Saturday, December 15, 2007

The Show Must - Ah Choo! - Go On

Posted by Bruce Miller

So you know that cold/flu bug that seems to be wiping out everyone you meet? Well, that same destroyer of throats, noses, sinuses and any and all other body parts having to do with breathing, talking and basically standing upright seems to have hit 4/5 of the cast of Swingtime Canteen.

The only healthy songstress—at least we hope she’s still healthy—is Vilma Gil.

It all started last week with Jan Guarino. We love Jan. So apparently did some airborne virus. Our five wonderful singers were all doing just fine until, with little warning, Jan shows up one night sounding like a frog—and feeling like a frog who’s been run over by a beer truck. Trooper that she is, she went on stage all smiles and, only on occasion, had to cut one of her songs or quickly summon the other women to join her at the microphone to cover the melody.

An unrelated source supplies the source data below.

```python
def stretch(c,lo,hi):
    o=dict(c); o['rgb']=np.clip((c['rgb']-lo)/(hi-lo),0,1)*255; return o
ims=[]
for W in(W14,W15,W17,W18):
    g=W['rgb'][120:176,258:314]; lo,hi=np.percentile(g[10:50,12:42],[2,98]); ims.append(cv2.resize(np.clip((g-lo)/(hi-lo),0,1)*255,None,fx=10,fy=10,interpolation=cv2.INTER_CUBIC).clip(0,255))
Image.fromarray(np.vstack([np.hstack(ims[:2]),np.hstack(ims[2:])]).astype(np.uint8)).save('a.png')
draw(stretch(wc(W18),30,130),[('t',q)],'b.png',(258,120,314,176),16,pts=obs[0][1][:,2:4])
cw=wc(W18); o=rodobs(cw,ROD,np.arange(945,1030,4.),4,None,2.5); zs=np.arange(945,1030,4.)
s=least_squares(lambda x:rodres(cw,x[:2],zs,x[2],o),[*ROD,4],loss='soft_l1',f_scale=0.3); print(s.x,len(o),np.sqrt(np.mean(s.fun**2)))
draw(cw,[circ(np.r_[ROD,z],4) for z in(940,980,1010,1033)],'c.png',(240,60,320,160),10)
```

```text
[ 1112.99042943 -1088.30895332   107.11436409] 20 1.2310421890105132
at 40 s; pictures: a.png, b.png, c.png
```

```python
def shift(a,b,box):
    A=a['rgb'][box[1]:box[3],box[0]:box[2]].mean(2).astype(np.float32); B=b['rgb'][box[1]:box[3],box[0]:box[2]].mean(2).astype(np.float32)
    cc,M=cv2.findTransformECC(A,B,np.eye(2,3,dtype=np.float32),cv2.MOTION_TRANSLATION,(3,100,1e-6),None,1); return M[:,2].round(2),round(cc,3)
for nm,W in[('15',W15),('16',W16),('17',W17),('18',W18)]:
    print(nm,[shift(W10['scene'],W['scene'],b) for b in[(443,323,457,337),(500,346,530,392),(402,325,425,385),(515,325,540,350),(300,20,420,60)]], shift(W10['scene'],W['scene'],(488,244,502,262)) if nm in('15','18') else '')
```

Jan was feeling so badly on Monday we cancelled Tuesday’s performance to give her a little rest before shows began again on Thursday. I went out to the Tavern Thursday night to see how Jan and the show were doing, only to find the entire dressing room now packed with wheezing, sneezing, coughing women.

All dressed up in their 1940s gowns and hairdos, they looked lovely but were starting to sound like the Andrews Sisters with a foghorn filling in for Maxine.

So why not send in their understudies? As most of you know, that answer is simple. We don’t have understudies. The economic model of a 156-seat theatre performing four times a week is this. You count on selling at 75% capacity (approximately 470 tickets per week). With subscriber, group and other discounts, you plan on averaging $32 per ticket (approximately $15,000 per week). To that earned revenue, you add approximately $4,000 in contributed support (contributions make up just about 21% of gross revenue).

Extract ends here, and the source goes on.